BASAJAN.NET, Banda Aceh- Fakultas Pertanian Universitas Syiah Kula (Unsyiah) Banda Aceh, membahas ketahanan pangan pasca pandemi global Covid-19. Hal itu dilakukan pada The 2nd International Conference on Agriculture and Bioindustry (ICAGRI), Selasa, 27 Oktober 2020.

Konferensi internasional virtual yang diadakan Fakultas Pertanian Universitas Syiah Kuala, Banda Aceh Unsyiah itu, diikuti berbagai elemen masyarakat yang konsen di bidang pertanian, nasional dan internasional. Menghadirkan sejumlah pembicara dari dalam dan luar negeri.

Rektor Universitas Syiah Kuala, Samsul Rizal menyampaikan, pertanian sebagai salah satu sektor utama ekonomi sangat terdampak oleh pandemi global Covid-19. Padahal pertanian merupakan pendukung terpenting ketahanan pangan dan pembangunan manusia.

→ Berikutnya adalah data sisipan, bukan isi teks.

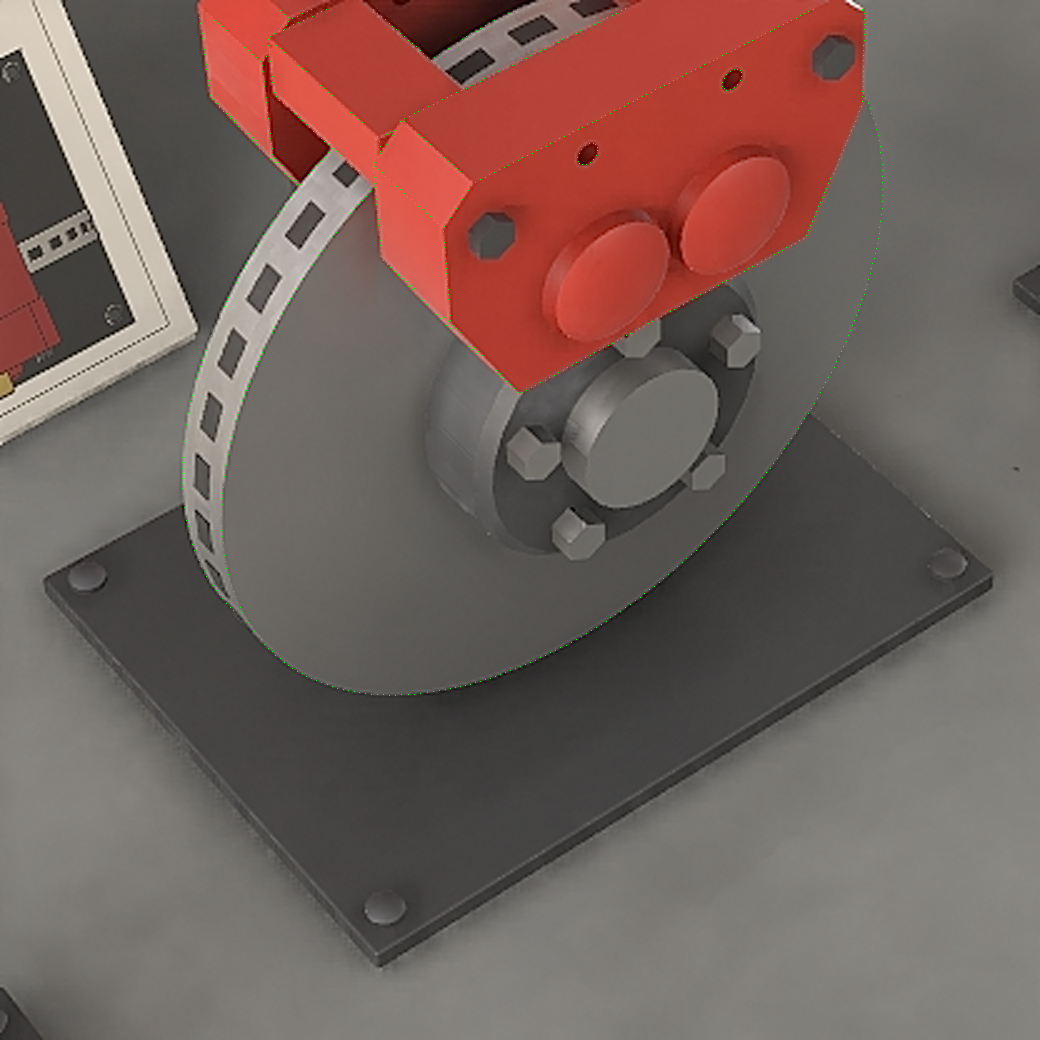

Karenanya, kata Samsul Rizal, beberapa pendekatan, strategi dan implementasi kebijakan penting untuk dijamin. Ia berharap, ICAGRI dapat menjadi forum yang efektif bagi akademisi, peneliti dan praktisi, serta memperkuat kolaborasi akademisi dan industri untuk meningkatkan penelitian dan inovasi.

Dekan Fakultas Pertanian Unsyiah, Samadi mengatakan, tahun ini ICAGRI mengusung tema yang berkaitan erat dengan pandemi, “New Shape of Sutainable Agriculture and Biosystem for Food Security After Global Covid-19 Pandemic”.

“Tema ini tentunya menjadi penting, mengingat kondisi terkini Indonesia dan juga dunia yang dilanda pandemi Covid-19,” ujarya.

Samadi menuturkan, pertanian dan biosistem merupakan sektor penting dalam berbagai kondisi, karena kita tidak bisa terlepas dari kebutuhan pangan. Kondisi pandemi membuat pergerakan menjadi serba terbatas, sementara sektor pertanian harus terus bergerak dan berproduksi.

“Karenanya, kita perlu mengkaji format baru bagaimana sektor pertanian pasca covid ini,” kata Samadi.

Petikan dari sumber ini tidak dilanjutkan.